Tom Moore may not be the mother of invention at his company, but he is the father of quality.
Moore, CEO of Cord Blood Registry, founded the company with his daughter in 1995 with the idea of creating a company that collects and stores the stem-cell-rich blood from a newborn’s umbilical cord. That concept put them on the map, and there was one business lesson Moore immediately applied at CBR: Quality comes first in everything.
“If you don’t have quality, you end up being a commodity; you can’t differentiate,” Moore says. “I learned a long time ago that a very high-quality company is less expensive than a company that continues to make mistakes.”
So as CBR has grown to more than $100 million in annual revenue, Moore has built the company’s employee base carefully, getting to 300 employees one quality person at a time.
Smart Business spoke with Moore about how to hold people accountable for quality and why building a business is like opening a paint tin.
Don’t add people until you’re good and ready. I’ve always likened starting a business to taking the top off a paint tin. To take that top off, you can kind of wrench it off in one fell swoop, and you end up with paint all over the place, or you go around that tin lid two or three times with incremental movement.
You need to add people, but if you try to do it in one fell swoop, you’ll end up failing and creating a problem that you’ll then have to clean up. So our progress is incremental, and as you do that, you are developing people who understand the business inside of the business.
So you really have to want to add a slot, you have to justify it. As you add people, if you add them too fast, it’s back to the paint tin analogy; you can lose process because you have new people reporting to new people reporting to new people, and all of the sudden, you’ve lost culture. So that’s something you always have to keep a vigilant eye on, and the best way to manage that is head-count control.
As we look at adding new positions, we say, ‘Why are we really doing this, what value is that going to add, and is it really required?’ because if you’re just bringing in another body, so to speak, it doesn’t really add value, it adds more complexity. Whenever you bring in a lot of people all at the same time, you risk losing your culture, losing your processes and losing what you’re all about.

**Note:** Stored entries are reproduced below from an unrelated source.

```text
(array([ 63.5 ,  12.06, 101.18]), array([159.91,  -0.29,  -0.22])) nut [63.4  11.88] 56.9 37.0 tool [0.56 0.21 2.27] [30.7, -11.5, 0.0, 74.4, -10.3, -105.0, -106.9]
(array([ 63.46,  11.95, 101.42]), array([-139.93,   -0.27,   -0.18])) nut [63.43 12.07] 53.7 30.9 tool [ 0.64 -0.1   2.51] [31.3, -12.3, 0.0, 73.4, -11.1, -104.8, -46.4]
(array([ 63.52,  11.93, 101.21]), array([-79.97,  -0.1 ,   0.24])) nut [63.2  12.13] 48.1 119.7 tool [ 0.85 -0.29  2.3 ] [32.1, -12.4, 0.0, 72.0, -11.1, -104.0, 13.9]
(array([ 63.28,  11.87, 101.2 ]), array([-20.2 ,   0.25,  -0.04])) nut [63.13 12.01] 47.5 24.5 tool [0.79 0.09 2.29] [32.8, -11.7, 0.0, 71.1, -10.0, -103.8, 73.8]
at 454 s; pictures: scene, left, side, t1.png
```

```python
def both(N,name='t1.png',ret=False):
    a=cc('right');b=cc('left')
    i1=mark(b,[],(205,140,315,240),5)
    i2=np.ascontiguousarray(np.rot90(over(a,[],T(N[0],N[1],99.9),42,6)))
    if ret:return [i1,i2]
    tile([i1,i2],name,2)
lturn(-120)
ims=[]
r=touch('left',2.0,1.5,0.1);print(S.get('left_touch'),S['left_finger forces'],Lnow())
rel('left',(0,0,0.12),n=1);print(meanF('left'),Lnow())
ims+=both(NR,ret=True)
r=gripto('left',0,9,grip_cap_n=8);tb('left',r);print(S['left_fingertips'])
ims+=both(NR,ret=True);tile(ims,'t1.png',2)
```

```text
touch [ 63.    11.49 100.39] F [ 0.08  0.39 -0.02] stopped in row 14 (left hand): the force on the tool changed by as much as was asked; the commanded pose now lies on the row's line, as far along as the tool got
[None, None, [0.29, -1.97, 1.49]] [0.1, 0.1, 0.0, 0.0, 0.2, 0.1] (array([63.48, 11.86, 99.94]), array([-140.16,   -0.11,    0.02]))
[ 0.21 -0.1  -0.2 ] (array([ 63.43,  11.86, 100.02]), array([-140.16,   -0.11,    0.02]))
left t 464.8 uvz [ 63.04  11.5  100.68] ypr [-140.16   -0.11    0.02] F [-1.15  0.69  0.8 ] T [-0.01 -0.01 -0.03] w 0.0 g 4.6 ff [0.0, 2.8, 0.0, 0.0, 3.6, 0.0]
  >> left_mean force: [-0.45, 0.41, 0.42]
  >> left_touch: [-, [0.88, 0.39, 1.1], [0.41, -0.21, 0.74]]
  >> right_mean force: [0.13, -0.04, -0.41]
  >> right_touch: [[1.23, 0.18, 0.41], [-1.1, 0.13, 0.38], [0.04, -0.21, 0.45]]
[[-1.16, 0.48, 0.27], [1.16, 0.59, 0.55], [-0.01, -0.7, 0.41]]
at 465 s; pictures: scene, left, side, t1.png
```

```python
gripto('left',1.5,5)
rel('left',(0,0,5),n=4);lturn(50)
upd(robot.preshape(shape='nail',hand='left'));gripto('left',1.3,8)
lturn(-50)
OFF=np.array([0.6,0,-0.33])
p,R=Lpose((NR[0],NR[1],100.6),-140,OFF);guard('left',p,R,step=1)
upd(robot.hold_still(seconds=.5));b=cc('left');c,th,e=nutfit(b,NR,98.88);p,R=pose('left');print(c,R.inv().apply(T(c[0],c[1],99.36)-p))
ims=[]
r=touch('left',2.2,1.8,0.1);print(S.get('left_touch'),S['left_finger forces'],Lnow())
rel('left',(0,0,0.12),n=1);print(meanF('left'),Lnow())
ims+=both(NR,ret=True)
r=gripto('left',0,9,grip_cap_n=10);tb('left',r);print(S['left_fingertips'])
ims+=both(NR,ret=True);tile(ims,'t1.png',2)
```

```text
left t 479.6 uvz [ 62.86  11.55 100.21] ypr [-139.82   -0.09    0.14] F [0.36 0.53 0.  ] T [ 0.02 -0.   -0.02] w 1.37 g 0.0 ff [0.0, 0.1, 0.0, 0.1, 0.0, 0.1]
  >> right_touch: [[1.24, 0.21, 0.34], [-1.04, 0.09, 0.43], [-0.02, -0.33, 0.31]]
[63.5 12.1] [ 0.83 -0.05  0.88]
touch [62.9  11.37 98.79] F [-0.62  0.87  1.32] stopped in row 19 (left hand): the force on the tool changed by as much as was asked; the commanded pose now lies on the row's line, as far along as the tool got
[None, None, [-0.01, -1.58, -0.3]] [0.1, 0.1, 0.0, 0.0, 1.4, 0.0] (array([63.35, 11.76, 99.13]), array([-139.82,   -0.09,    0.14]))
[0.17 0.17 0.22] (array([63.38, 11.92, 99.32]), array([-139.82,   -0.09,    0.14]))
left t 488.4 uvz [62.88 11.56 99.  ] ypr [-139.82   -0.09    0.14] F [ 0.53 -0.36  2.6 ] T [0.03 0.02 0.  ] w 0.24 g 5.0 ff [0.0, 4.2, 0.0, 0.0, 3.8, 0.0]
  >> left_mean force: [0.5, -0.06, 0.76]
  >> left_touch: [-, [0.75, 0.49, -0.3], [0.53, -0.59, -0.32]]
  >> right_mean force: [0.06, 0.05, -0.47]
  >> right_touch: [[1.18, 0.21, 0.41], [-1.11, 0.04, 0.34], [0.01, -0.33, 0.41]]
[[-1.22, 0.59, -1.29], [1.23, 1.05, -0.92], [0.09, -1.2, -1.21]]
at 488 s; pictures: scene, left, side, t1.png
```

And it’s not that those people don’t try to do the best job possible, they do, but they’re all from different backgrounds and companies, so they make up their own processes.
Hire someone who is passionate about quality. I think what the prime characteristic or thing that I look for is, can the guy taste it, does he have the desire to really contribute? So it’s not, does he have the desire to earn money? Obviously, everybody needs a paycheck, but it’s more than that. He has to have the desire and the fire in his belly to do great things — and whether that’s a person who is on our processing floor or that’s an executive, it doesn’t make any difference.
You have to get in their head and find out what it’s all about for them. If somebody is coming in the door and they’re looking to make millions, that’s the wrong predicate because going after the money is not where to build something.
There are not set questions (to ask). It’s really like, ‘What motivates you, what turns you on, where do you want to go, what do you want to do?’
I was talking to one of the people who came to work for us here, and he said, ‘You know, I walked into the building and talked to a few people, and I want to work for this company.’
And he’s done a phenomenal job; he just wanted to work for CBR.
Create a process for quality accountability. We push empowerment down to lower levels of the company and make sure our people are empowered but also that they’re accountable and responsible.
Our customers give us a report card — we get about 100 report cards a day from our clients, and they fill them out online, and they tell us what they think of our service. We have what we call ‘in the reds,’ and an ‘in the red’ is somebody who is not satisfied. And if there is a ‘not satisfied,’ I get a copy of it, my COO gets a copy, the department manager does as well as the person who handled that call.
And that department manager has to contact that client within 48 hours and report back and find out what we could have done to make that interaction outstanding. Everybody knows what ‘in the red’ is, but an ‘in the red’ is an opportunity for us to improve.
It’s not a scolding at all. In fact, we ... take the whole customer improvement process as an opportunity for us to never have that happen again. And if that never happens again, you never have to fix it again, and that says you have a lower cost of product because you start to run it very efficiently.
What your quality process helps you do is become the leader in the market — and that’s why I said quality is cheap, because you have lower cost.